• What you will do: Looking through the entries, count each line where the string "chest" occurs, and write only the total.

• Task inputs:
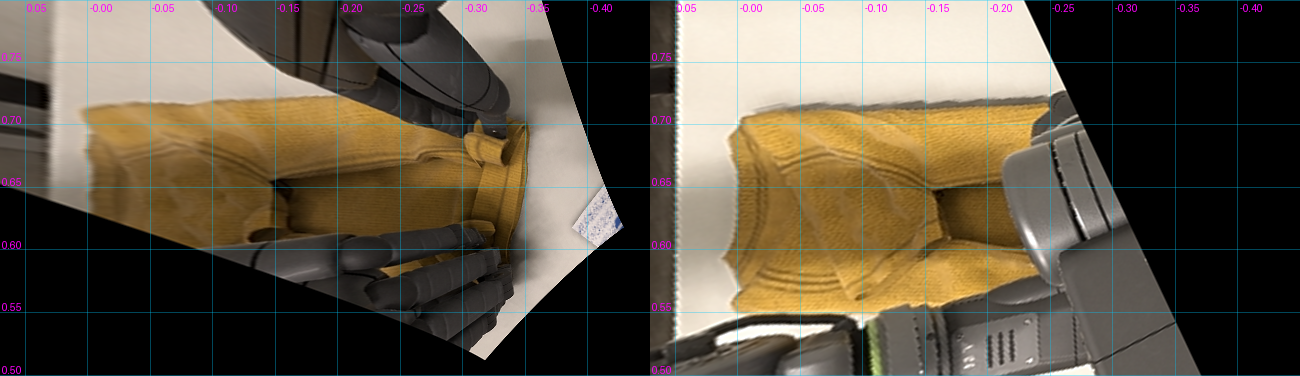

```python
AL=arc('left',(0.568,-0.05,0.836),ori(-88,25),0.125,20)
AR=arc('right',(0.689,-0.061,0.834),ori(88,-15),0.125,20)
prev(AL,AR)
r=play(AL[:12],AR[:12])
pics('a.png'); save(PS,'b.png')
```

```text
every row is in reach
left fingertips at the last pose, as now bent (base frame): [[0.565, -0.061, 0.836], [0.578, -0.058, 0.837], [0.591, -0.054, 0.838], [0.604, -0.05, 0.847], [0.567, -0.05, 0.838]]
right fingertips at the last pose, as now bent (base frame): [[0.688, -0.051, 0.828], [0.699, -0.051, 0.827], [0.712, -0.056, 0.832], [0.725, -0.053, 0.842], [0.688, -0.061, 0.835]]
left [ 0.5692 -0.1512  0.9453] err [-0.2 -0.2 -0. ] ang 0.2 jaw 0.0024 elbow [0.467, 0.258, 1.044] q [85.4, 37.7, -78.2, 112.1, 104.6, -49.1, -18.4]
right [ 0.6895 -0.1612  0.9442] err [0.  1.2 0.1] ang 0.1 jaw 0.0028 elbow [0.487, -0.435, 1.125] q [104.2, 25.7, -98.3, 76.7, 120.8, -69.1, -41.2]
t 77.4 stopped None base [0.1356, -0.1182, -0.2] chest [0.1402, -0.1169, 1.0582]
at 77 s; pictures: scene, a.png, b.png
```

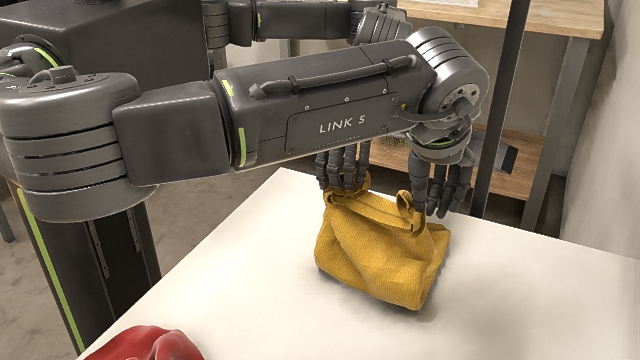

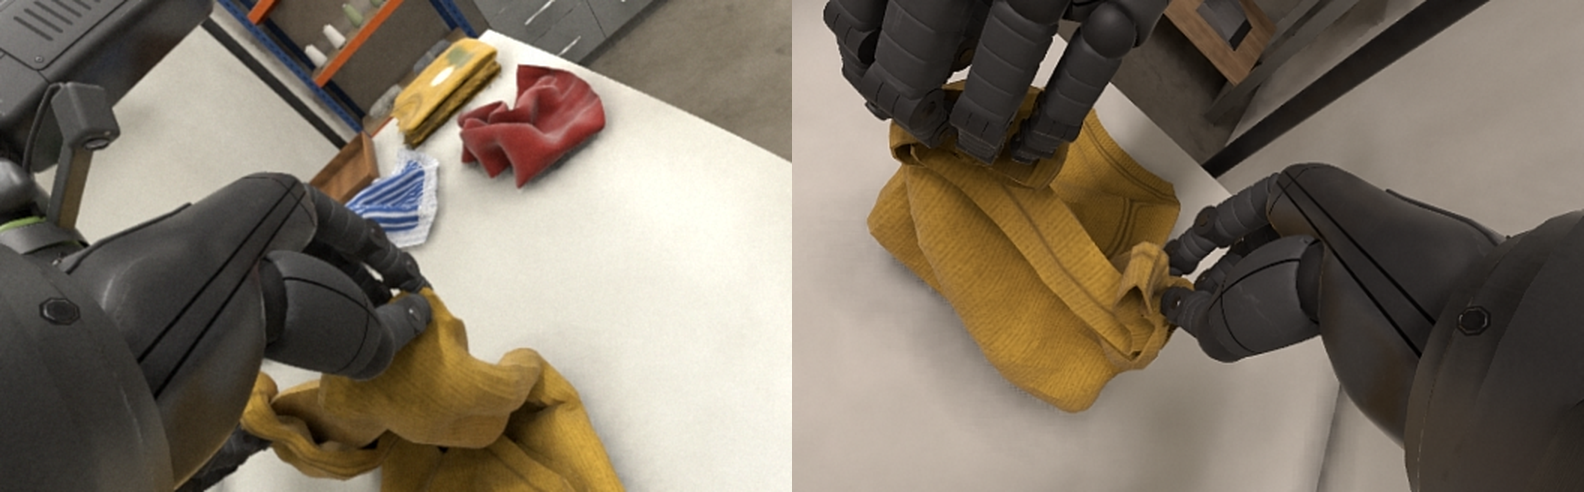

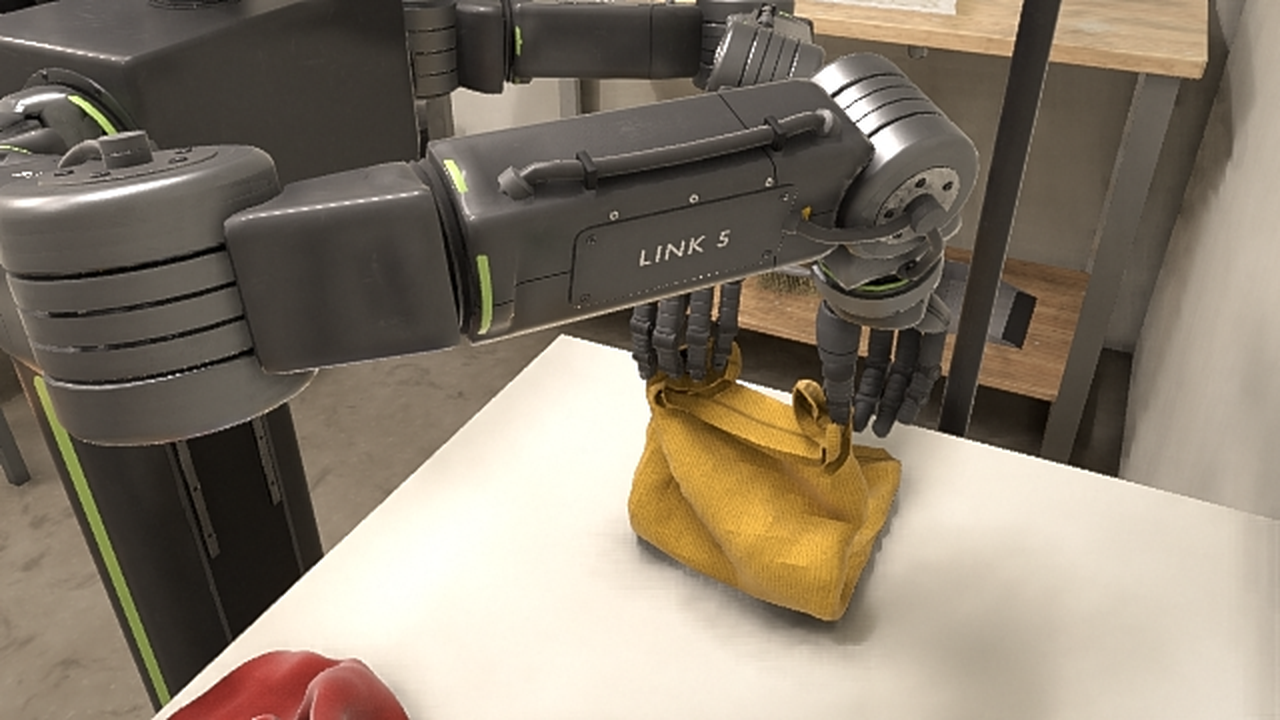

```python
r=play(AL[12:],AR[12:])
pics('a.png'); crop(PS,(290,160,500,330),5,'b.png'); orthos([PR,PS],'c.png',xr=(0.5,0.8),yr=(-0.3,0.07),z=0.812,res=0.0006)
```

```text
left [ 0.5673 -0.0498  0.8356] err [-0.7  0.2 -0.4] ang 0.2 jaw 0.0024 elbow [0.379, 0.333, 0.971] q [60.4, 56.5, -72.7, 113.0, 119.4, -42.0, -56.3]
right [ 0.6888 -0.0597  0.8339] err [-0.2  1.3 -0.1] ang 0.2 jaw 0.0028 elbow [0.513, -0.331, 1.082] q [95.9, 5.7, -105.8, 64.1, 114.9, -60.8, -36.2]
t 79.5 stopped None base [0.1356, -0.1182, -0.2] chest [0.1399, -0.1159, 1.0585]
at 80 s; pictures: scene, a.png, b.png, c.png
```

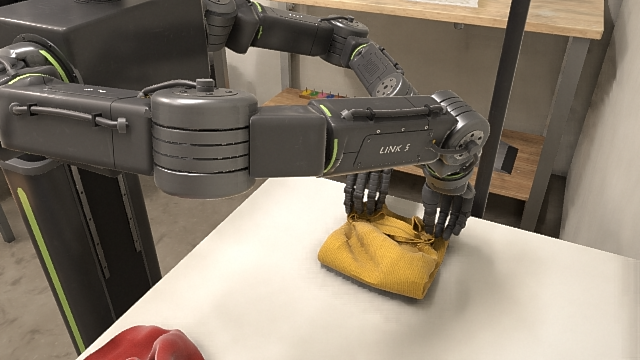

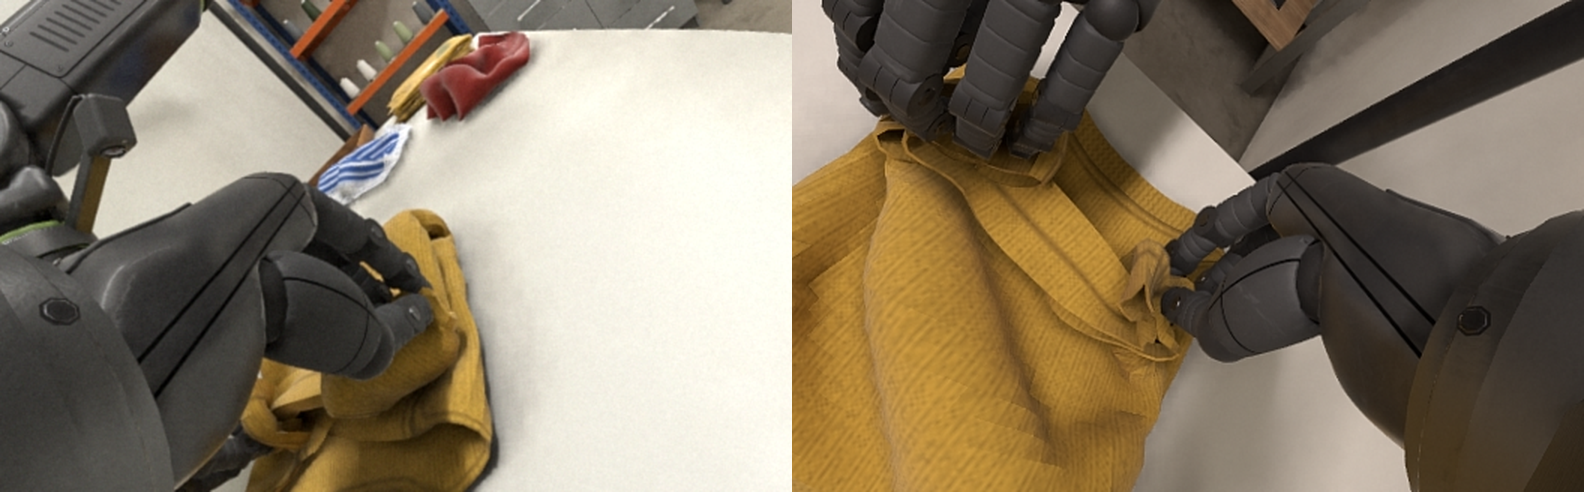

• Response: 2